- Born: December 1, 1986 (age 39) New Haven Connecticut
- Occupations: violinist, concertmaster
- Style: Classical Music
- Spouse: Talia Horvitz
- Website: https://davidradzynski.com

= David Radzynski =

American-Israeli Violinist

David Radzynski (born December 1, 1986) is an American classical violinist and concertmaster.

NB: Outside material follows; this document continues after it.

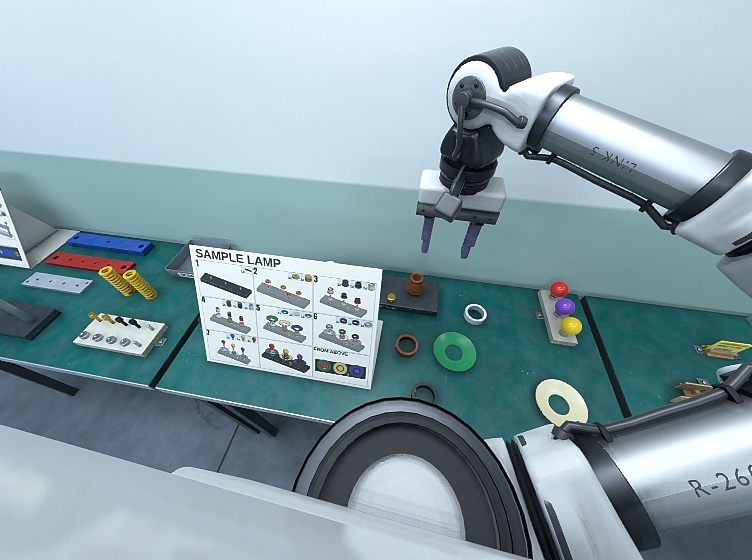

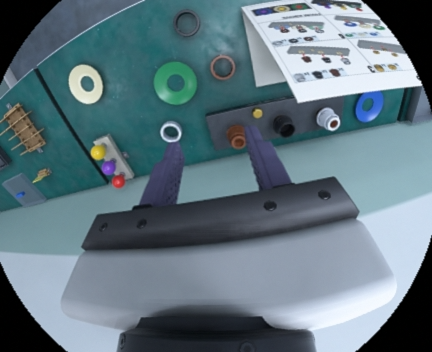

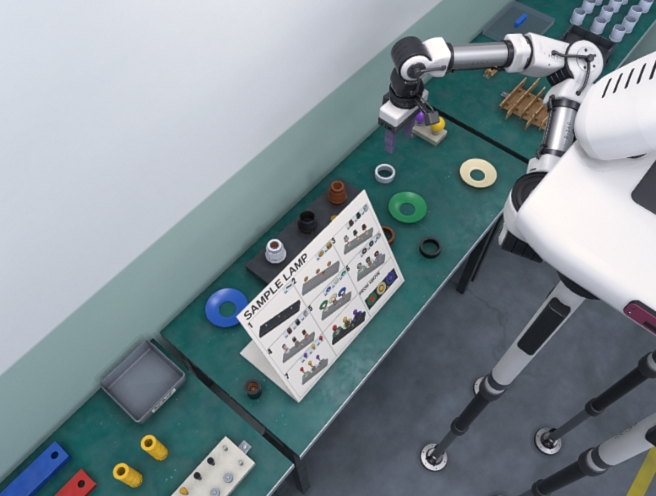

==Early life and education==
Radzynski was born in New Haven, Connecticut, to a composer father, and a pianist mother. His parents, both classical musicians, are Israeli immigrants from Poland and Lithuania. They moved to the US so Radzynski's father, Jan Radzynski could receive his doctorate. When Radzynski was a young child, the family moved to Columbus, Ohio, Jan was a composition professor at Ohio State University. David Radzynski started his musical training in both violin and piano, getting his first piano lessons from his mother, Paula.

Radzynski's musical education includes a bachelor's degree from Indiana University, a master's degree from Yale University, and an artist diploma from the International Center for Music in Park University. His violin teachers include Roland and Almita Vamos, David Kantor, Mauricio Fuks, Kevork Mardirossian, Syoko Aki, and Ben Sayevich.

==Career==
In 2015, at the age of 28, David Radzynski was appointed as the Concertmaster of the Israel Philharmonic Orchestra under the leadership of Zubin Mehta. Radzynski served as concertmaster in the Israel Philharmonic from 2015 to 2022. In 2022, he was appointed as Concertmaster of The Cleveland Orchestra. In March 2024, he resigned from his post as concertmaster. In 2025, the NDR Elbphilharmonie Orchestra announced the appointment of Radzynski as its new first concertmaster (Erster Koordinierter Konzertmeister).

As a chamber musician, Radzynski has performed with such musicians as Emanuel Ax, Pinchas Zukerman and Martha Argerich. He has also performed as guest concertmaster with the Houston Symphony, Pittsburgh Symphony, and Cincinnati Symphony Orchestras.

==Personal life==
Radzynski is married to Israeli double-bass player, Talia Horvitz, who formerly served as principal double-bassist of the Israeli Opera.